When you’ve had a bad week, and rest assured that mine has been bad, what you really need is a genius to come out of an unexpected place to show you the brighter side of life – humour.

And that’s exactly what happened last night when Emad and I were contemplating on what to do with our broken 31 inch TV.

We found a forum posing the question: “Where do I dump my broken TV? Garbage bin? I don't want to harm environment.”

It summed up our predicament accurately and succinctly we thought.

Scrolling down we found the advice we were looking for:

"we've got a canal near us.

i dump stuff in there.

it's already full of things, so i figure it can't hurt any if i dump my rubbish in it - i have to get rid of it!

they have recycling in my area now and it sucks i have to sort out all my rubbish. i don't like that - it's messy.

so i get in my car and take my rubbish to the canal. what's good about that is that the canal washes it downstream so i don need to worry about it when its gone

the enviroment will do fine i think. it has been going for a million years or something like that so i figure it can go on a bit longer

so yeah i would take the tv down to your river near your house and just chuck it in - maybe someone will find it and use spare parts to fix their tv, so its a win win thing

you can always burn it with some petrol and melt it down till its small enuff to fit in your bin. that way you could recycle it really which is good i think"


bb_Matt

Brilliant – I believe they call it holding a mirror up to the world!

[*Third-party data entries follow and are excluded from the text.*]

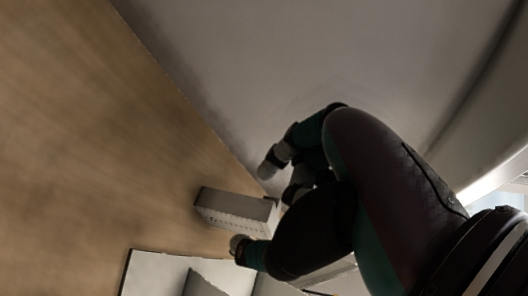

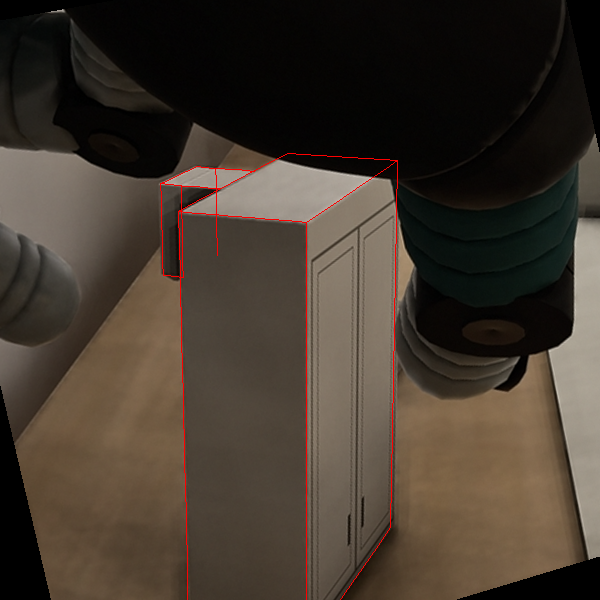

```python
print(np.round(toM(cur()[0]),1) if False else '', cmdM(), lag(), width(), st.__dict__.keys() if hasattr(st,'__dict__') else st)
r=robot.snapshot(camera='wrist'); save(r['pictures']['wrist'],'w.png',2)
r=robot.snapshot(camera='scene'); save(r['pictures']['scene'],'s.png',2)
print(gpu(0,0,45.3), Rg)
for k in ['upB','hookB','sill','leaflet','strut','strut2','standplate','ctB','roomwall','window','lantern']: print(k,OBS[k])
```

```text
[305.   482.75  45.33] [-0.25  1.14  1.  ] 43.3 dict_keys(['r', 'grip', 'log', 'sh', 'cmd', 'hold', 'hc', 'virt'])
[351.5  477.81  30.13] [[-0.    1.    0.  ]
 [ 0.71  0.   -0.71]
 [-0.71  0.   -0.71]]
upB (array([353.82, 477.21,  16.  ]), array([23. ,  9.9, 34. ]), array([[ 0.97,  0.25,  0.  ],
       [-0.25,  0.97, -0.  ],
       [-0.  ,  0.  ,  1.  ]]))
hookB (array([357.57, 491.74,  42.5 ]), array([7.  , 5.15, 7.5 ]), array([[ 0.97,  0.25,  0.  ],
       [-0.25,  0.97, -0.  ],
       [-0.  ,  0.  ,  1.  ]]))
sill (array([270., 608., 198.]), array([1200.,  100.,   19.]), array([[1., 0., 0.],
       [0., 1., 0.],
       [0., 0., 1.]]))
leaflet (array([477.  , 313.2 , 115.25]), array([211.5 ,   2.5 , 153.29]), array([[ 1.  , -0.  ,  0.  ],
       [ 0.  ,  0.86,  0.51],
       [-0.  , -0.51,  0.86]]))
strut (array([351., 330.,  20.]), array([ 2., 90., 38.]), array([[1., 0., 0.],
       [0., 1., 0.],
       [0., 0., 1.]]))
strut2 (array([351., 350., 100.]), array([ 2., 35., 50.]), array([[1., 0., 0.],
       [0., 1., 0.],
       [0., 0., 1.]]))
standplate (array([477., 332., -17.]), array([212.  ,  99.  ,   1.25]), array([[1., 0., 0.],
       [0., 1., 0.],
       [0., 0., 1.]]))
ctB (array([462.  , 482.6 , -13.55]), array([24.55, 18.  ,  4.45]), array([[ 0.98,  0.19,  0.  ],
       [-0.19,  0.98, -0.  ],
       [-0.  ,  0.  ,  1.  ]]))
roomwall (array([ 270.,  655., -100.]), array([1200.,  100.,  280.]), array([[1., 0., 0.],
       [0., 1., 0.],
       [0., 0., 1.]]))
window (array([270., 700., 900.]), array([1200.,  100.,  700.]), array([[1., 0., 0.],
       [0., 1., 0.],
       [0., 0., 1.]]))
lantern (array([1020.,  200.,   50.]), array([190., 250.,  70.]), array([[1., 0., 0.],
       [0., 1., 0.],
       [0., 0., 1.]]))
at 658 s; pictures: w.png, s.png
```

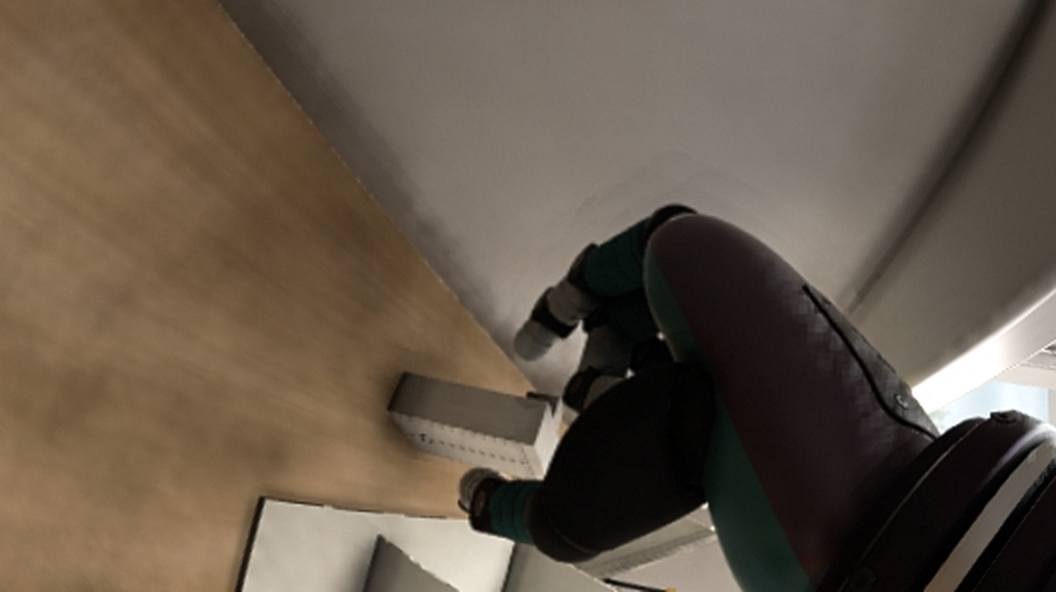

P.S To clarify, our TV won't be going in the river.

Saturday, December 12, 2009

My relationship with Tiger Woods - uncovered

I felt a sharp stabbing pain in my chest when I heard that Tiger Woods was taking an ‘indefinite break from professional golf’ last night.

Until then I had found the story compelling. The perfect role model and the world’s most dominant sportsman was uncovered as a womanising cheat chased out of his own home by his wife brandishing a golf club. The best fiction writers in the world couldn’t come up with stories that good.

But yesterday when I heard the news of his break, I felt like I had been part of a joke that had gone too far. The real victim (apart from his wife and children of course) is golf and all of the young people that play it.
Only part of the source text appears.